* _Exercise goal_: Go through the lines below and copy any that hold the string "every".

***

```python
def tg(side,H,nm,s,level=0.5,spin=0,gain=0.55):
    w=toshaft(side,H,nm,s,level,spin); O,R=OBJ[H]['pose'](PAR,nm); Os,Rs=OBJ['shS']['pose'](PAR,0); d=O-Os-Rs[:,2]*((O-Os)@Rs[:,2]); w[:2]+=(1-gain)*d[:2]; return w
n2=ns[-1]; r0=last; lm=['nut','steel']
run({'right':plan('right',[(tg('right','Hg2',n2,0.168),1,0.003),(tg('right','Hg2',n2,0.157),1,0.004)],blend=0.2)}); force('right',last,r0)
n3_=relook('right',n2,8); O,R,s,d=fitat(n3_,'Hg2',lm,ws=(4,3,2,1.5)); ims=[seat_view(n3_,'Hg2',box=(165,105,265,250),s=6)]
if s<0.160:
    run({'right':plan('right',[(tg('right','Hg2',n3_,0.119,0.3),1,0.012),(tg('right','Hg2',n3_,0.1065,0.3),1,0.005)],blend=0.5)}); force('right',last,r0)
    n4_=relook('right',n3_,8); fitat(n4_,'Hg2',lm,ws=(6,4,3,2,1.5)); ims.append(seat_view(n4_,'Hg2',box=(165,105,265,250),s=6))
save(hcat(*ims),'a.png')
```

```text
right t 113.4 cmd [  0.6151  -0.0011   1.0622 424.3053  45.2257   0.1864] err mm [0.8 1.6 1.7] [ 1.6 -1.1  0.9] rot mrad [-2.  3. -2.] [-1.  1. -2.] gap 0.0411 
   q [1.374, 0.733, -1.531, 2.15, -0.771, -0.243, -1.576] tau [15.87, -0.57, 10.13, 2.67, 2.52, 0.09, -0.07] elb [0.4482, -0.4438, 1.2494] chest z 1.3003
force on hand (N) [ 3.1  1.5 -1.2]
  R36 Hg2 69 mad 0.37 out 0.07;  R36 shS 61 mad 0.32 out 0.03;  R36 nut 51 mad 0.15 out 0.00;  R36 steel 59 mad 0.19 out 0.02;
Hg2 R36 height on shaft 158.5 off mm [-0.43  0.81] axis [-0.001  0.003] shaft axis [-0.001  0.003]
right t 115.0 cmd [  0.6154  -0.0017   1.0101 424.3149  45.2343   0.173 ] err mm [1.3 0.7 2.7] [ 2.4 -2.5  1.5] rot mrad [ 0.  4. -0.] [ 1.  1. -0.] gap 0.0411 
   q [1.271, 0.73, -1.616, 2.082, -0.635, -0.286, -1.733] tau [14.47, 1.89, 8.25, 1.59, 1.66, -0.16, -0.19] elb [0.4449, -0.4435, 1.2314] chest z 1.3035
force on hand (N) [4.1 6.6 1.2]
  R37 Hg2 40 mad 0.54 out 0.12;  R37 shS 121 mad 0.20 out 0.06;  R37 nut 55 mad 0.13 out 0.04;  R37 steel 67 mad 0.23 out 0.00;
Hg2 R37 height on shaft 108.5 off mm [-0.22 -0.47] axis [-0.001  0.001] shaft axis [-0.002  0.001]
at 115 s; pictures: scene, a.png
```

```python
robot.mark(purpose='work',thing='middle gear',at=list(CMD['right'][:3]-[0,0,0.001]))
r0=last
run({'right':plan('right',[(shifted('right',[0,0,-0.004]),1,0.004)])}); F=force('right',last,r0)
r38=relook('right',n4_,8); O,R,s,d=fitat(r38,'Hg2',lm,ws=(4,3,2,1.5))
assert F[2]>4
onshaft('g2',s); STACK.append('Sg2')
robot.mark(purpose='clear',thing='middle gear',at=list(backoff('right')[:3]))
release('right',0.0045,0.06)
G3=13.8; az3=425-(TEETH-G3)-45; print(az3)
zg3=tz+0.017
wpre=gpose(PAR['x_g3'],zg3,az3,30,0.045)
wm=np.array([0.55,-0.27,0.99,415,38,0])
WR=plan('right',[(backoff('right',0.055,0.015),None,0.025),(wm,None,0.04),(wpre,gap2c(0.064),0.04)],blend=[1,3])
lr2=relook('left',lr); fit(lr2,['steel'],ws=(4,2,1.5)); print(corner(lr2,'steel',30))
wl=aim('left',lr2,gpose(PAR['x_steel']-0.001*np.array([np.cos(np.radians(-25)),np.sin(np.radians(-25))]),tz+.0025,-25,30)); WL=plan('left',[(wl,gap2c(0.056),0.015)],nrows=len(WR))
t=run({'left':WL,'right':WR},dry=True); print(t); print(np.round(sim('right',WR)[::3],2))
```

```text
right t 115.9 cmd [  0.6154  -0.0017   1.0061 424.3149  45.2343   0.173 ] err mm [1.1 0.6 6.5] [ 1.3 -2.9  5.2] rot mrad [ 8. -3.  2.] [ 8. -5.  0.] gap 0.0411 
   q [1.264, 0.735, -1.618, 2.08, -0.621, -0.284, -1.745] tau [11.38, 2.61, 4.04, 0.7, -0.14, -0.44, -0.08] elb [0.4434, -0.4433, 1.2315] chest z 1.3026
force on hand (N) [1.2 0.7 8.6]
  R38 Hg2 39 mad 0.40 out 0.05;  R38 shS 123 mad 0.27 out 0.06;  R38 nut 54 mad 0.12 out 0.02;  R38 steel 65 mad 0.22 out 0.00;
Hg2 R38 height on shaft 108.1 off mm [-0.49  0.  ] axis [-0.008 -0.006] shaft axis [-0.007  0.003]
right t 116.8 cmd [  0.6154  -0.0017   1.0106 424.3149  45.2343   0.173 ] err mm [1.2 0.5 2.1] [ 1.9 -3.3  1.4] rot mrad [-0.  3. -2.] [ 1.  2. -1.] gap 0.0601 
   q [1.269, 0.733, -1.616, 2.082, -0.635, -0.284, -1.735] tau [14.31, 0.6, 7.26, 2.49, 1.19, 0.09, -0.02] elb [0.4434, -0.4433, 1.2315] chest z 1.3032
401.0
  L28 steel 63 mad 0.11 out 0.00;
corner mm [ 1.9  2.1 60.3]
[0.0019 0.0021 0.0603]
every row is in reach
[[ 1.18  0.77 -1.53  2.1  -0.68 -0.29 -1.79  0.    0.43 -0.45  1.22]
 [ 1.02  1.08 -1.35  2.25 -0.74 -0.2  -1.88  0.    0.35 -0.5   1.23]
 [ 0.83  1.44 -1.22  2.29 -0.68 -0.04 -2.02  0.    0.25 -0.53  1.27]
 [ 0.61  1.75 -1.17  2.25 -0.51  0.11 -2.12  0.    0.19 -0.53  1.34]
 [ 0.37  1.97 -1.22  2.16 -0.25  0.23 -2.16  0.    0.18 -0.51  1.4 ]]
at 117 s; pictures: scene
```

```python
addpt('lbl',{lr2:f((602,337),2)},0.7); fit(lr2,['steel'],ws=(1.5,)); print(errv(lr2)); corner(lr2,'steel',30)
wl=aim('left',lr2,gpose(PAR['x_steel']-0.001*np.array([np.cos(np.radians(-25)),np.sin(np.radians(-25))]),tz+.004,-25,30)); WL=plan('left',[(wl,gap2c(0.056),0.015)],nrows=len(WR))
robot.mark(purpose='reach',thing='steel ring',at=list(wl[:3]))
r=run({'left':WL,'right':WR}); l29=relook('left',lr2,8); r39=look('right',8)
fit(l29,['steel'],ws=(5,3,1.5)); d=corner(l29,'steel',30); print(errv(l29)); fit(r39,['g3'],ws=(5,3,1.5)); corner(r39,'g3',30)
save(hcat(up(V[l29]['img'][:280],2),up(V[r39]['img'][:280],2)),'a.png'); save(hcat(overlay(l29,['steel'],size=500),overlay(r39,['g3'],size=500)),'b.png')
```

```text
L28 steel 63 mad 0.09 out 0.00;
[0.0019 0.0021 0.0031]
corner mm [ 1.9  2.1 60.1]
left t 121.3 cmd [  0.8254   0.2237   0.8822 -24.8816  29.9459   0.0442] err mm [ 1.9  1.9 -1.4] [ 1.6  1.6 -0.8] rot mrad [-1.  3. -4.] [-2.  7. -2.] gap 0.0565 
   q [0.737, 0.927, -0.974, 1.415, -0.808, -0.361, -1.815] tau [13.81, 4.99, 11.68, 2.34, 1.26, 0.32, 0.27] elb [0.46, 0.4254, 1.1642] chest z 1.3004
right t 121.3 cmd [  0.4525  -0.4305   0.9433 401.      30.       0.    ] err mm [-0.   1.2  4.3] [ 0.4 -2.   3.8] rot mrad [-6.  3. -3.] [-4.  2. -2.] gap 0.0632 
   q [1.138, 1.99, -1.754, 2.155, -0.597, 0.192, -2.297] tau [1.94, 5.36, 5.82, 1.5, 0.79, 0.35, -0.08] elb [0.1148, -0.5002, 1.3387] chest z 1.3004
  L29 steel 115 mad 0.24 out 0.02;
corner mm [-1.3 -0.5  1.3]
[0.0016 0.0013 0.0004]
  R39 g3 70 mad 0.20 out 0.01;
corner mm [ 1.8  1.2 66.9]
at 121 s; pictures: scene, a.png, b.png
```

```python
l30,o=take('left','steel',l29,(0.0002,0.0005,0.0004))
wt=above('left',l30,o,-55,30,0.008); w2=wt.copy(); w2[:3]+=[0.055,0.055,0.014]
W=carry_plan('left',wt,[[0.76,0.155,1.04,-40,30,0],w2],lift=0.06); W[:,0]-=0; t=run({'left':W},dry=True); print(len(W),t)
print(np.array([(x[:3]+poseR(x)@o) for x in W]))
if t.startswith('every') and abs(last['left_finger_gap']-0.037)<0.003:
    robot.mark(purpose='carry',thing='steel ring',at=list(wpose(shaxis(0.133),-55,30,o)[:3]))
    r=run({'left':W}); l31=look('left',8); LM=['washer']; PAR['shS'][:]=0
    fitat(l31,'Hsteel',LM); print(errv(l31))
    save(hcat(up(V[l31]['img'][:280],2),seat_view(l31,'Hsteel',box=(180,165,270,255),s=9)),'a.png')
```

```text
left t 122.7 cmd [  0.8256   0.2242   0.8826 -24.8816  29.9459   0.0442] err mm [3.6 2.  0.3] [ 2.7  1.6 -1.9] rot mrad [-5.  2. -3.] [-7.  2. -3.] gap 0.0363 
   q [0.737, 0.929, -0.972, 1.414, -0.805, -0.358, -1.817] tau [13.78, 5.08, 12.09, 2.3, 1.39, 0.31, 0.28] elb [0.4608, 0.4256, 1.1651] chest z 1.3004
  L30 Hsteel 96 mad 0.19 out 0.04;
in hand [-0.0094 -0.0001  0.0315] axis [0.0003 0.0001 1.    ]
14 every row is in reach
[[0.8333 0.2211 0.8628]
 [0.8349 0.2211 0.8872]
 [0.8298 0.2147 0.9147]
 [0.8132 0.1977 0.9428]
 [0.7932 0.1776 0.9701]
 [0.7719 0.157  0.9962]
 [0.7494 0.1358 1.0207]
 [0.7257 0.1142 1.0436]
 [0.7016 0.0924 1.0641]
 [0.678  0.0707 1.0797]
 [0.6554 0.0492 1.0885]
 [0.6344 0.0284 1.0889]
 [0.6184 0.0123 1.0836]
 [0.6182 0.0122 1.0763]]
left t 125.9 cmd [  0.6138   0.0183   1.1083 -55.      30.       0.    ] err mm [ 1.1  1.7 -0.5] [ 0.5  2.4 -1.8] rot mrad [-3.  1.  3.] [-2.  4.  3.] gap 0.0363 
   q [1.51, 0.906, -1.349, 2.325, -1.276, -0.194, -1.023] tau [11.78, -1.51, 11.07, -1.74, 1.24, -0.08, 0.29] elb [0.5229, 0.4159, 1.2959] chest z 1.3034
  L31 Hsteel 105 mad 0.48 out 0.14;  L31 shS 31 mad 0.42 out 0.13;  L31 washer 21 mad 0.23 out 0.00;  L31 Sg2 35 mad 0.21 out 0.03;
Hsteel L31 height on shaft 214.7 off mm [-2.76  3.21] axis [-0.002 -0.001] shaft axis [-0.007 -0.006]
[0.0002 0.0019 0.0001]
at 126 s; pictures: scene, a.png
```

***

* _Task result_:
every row is in reach
if t.startswith('every') and abs(last['left_finger_gap']-0.037)<0.003:
14 every row is in reach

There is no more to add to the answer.